Tuesday, November 23, 2010

Thoughts on Fresh Paint

Over the course of the past year and a half or so, I've been slowly changing the colors of all the rooms of my house. It started with the three-season porch (red to purple), then the master bedroom (nicotine off white to eucalyptus green), the kitchen (awful pastel sea green to straw yellow), and finally my living/dining room space, which has been the source of my labor for the past three days. This process has proven to be most therapeutic.

The history of my tenure in this home is a sad one.
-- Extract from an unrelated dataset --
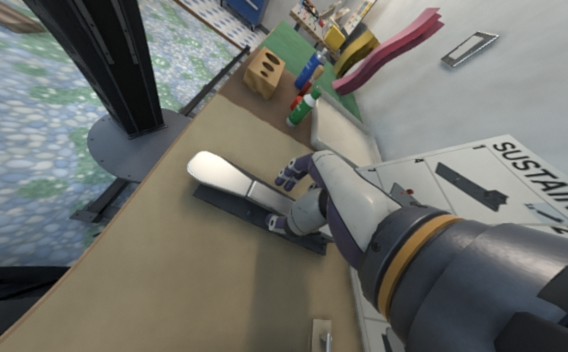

The emotional wounds have long scarred over and I have no wish to scratch them here, but occasionally a wound re-opens and I find myself wanting to live somewhere else. However, because of the timing of my purchase, there isn't a economically wise way out of the mortgage. So I'm left to deal with it, but I decided I'm not going to live with it "as is." My method of sealing the wounds for good involves paint, and not only the new color but the process involved.

Before you can think of painting, cleaning must happen first. All the dust and grime needs to go, all the nail holes filled in. This part of the process was particularly wonderful the living room, since the "ex" had decided it a nice idea to hang a print with not two, not three, but EIGHT roofing nails! I don't need to say why this was unwise, but when the print was removed it was destroyed and the nails left nasty holes in the wall. The holes are no more, and after a few weeks of the new paint I probably won't remember them anymore.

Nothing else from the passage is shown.